Paul Revere produced this View of Part of the Town of Boston in May 1770. The engraving depicts the landing of British troops in the town in 1768, after colonial resistance to the passage of the Townshend Acts, which established new taxes and restrictions on the colonists, prompted the British monarchy to take steps to ensure compliance.
Around the border of the print, Revere labels each of the ships that arrived in the harbor and tells the story of the occupation from the point of view of the patriotic Bostonian:
On Friday Sept 30 1768 the Ships of War, armed Schooners, Transports &c Came up the Harbor and Anchored round the town, their Cannon loaded a Spring on their Cables, as for a regular Siege….there Formed and Marched with insolent Parade, Drums beating, Fifes playing and Colors flying up King Street Each Soldier having received 16 rounds of Powder and Ball.

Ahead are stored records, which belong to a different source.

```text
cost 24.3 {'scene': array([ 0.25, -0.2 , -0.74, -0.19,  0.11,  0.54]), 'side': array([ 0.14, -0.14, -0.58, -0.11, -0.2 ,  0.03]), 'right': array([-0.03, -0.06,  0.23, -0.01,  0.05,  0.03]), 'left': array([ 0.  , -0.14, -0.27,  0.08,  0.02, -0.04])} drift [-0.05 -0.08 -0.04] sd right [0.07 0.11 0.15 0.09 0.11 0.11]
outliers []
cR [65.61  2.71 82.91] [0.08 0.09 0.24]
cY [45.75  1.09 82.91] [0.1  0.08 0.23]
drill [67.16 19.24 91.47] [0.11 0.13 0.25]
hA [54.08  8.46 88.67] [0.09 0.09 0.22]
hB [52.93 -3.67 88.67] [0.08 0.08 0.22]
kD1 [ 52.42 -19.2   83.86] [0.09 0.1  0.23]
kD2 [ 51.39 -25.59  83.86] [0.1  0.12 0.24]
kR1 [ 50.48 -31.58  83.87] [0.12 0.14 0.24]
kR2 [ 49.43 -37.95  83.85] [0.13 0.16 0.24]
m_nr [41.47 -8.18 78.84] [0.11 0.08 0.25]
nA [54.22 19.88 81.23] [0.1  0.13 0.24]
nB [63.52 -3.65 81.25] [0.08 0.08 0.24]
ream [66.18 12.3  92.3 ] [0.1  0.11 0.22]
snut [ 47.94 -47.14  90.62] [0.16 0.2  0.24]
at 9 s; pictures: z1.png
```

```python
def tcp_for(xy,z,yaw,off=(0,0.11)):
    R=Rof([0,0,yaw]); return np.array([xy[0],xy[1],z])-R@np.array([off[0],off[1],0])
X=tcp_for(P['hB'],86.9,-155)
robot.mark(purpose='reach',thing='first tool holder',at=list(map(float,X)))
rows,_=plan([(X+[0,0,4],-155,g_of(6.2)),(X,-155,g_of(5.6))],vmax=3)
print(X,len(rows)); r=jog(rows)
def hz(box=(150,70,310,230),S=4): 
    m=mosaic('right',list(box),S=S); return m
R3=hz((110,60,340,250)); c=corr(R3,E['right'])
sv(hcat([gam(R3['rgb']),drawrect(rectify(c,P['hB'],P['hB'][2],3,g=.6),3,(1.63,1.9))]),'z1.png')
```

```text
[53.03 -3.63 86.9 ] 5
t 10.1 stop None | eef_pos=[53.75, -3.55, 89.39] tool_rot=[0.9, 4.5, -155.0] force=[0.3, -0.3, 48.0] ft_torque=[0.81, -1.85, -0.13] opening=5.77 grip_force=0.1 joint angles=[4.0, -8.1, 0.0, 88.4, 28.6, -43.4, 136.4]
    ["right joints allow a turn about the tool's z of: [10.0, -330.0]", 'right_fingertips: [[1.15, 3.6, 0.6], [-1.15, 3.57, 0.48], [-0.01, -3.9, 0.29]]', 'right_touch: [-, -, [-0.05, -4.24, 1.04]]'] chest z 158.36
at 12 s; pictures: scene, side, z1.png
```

In keeping with Revere’s description of the stark experience of being occupied, the stream of British soldiers walking down the wharf is colored bright red and draws the eye to the center of the print. Catharina Slautterback, curator for the Boston Athenaeum, points out the rest of Revere’s Boston is empty of citizens, making the troops appear all the more out of place in their surroundings.
Slautterback writes that this print was published and distributed after Revere’s more familiar engraving of the Boston Massacre found a wide audience. The depiction of the Native American in the lower right-hand corner was a reference to that event:
America, represented by a Native American with a bow and arrow, [has] her foot on the throat of a British soldier whose military headdress is emblazoned with the Roman numerals XX.